Pues sí, pues sí. He perdido las elecciones para crítico de cine. Y es que en este pueblo se siente verdadera adoración por Boyero y, claro, así es muy difícil triunfar. De todas formas, siempre hay soluciones alternativas precedidas de una meditada decisión al albor del razonamiento y de la labranza mental, que no es moco de pavo. Me puedo desdoblar y escribir para dos medios, o para tres si me apuras. Lo que pasa es que la Juani no me va a dejar que la tenga tan abandonada con los trillizos que la hice la otra noche mientras me metía para el coleto un anisito de los buenos. Y eso que la Juani es comunal. Yo seré necesario y los demás contingentes pero aquí, el que no comulga, no mama. Y nunca mejor dicho. Así que hala, me voy un rato al bancal a ver si me crece una mujer, de esas fuertes y sanas, de las que estás deseando que maduren para hacer una práctica de ósculos. Y si no se las riega es que no crecen. Y claro, bueno está todo para hacer estampas y satisfactorios, que hay que decirlo bien a las claras para que se enteren todas esas que se reúnen en el local de la asociación de mujeres para insultarnos. Eso, la mala sangre, fuera. Así luego van a casa y te pueden largar un discurso de Susan Sontag y se quedan tan anchas. You know…es como si las mujeres hubiesen o hubieran mandado desde siempre, y así da gusto, oyes.

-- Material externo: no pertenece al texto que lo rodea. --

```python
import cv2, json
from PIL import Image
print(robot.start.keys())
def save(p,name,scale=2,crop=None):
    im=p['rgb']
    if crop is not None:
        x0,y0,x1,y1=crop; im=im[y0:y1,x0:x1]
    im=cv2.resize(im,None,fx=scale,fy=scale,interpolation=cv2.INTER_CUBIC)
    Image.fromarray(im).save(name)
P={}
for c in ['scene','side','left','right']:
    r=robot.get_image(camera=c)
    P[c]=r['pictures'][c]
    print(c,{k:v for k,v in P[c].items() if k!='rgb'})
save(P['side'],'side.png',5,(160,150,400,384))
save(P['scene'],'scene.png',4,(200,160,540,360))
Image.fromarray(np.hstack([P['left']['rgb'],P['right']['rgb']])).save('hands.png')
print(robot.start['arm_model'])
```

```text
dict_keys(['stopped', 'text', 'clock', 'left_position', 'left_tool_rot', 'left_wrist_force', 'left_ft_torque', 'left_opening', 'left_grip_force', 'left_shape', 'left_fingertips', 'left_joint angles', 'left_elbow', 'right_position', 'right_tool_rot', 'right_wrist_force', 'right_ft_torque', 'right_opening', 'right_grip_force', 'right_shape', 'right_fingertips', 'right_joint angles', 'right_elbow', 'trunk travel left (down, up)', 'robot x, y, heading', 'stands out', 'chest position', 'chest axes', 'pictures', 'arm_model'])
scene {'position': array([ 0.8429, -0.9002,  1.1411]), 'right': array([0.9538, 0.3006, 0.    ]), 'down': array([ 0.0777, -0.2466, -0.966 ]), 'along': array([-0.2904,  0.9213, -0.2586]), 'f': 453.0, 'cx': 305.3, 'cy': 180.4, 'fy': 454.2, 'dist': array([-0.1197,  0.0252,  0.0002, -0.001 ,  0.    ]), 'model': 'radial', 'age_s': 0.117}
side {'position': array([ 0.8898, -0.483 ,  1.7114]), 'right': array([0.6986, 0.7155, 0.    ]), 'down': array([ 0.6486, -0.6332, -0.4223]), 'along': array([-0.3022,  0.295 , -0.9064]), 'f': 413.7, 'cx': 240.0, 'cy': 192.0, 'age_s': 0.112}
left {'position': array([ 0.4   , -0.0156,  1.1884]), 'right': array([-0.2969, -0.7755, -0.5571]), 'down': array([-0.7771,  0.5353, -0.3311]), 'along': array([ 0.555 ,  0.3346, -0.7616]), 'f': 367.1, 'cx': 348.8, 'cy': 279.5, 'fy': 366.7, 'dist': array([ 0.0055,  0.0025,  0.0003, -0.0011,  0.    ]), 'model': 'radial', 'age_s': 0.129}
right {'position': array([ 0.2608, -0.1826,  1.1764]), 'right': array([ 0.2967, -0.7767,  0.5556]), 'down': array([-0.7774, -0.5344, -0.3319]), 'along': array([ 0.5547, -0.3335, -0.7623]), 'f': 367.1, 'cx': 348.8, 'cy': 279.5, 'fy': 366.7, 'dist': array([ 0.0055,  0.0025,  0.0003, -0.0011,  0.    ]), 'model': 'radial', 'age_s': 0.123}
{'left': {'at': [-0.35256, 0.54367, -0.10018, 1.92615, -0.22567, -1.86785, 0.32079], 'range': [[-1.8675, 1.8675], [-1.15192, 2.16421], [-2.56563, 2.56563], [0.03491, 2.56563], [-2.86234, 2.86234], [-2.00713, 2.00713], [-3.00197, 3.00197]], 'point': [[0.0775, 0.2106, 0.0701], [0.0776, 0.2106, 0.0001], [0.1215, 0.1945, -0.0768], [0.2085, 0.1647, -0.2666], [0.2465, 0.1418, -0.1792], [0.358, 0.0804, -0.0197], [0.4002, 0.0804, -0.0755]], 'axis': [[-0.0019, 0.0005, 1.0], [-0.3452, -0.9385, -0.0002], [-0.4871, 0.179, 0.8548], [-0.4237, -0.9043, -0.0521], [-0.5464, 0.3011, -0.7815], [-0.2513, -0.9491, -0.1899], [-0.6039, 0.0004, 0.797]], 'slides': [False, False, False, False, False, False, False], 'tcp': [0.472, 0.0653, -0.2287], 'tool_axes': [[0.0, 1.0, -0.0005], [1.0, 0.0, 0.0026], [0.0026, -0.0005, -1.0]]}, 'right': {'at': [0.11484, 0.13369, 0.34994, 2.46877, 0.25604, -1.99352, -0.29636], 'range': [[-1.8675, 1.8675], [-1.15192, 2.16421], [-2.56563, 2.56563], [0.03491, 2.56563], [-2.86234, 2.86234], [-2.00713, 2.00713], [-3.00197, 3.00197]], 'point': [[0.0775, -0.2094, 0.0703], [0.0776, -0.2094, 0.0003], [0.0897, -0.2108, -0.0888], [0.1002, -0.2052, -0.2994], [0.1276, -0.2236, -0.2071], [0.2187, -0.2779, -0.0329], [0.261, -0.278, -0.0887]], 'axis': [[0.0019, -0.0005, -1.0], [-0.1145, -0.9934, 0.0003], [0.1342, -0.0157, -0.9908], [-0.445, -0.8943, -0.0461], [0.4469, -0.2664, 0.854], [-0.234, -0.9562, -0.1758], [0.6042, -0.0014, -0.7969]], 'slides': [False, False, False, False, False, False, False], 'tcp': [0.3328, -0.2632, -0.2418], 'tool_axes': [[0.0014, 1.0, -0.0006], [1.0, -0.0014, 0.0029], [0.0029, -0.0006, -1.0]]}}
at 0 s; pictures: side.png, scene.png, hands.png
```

Surrealismo puro, eso es lo que es. Un pecado para las mentes bienpensantes. Una limosna a la iglesia y un espiritual para aprenderse la tabla de multiplicar. Eso son reformas y lo demás son tonterías. Yo lo que propongo es que todas las mujeres sean comunales y los hombres, pues también, no vaya a ser que haya alguno que se sienta marginado. Y entre los americanitos que han venido para estudiarnos y quedarse, la Guardia Civil que es la conciencia colectiva de todos y la Iglesia que bien que nos da un poco de vinito dulce para que nos entonemos, aquí paz y después gloria. Luego unos tiritos al sol, un cambio de papeles para que funcione de una vez el suicidio que tanto se quiere y oye, más feliz que Campos. Que, por cierto, debía ser un tío muy feliz porque siempre se le nombra en esa comparación y, la verdad, no creo que sea muy literaria aunque sí literal.
Noto que los dedos se me van agostando, porque, claro, esto de ser crítico de cine es muy duro. Que si una película por allí, otra por allá, y el pueblo pide más y más y uno no da abasto. Todo tiene un límite, hombre. Y la verdad, a ver si nos creemos que porque uno sepa juntar un verbo con un sustantivo, todo el monte es orégano. No lo es. El monte es Cuerda, José Luis. Que bien que sabe animar bosques y cuidar girasoles cuando es menester. Y digo yo…¿nadie puede llevar este pedazo de artículo a la Universidad de Oklahoma a ver si me dan allí una plaza y voy montado en sidecar? Lo digo porque cosas más raras se han visto. El otro día, sin ir más lejos, vi a un político devolviendo algo de dinero…eso sí que es surrealismo. ¡Alcalde! ¡Tú eres necesario pero nosotros somos contingentes! Si lo dice Cuerda, por algo será. Hale, aúpa Albacete y vamos a ver cómo amanece, que no es poco.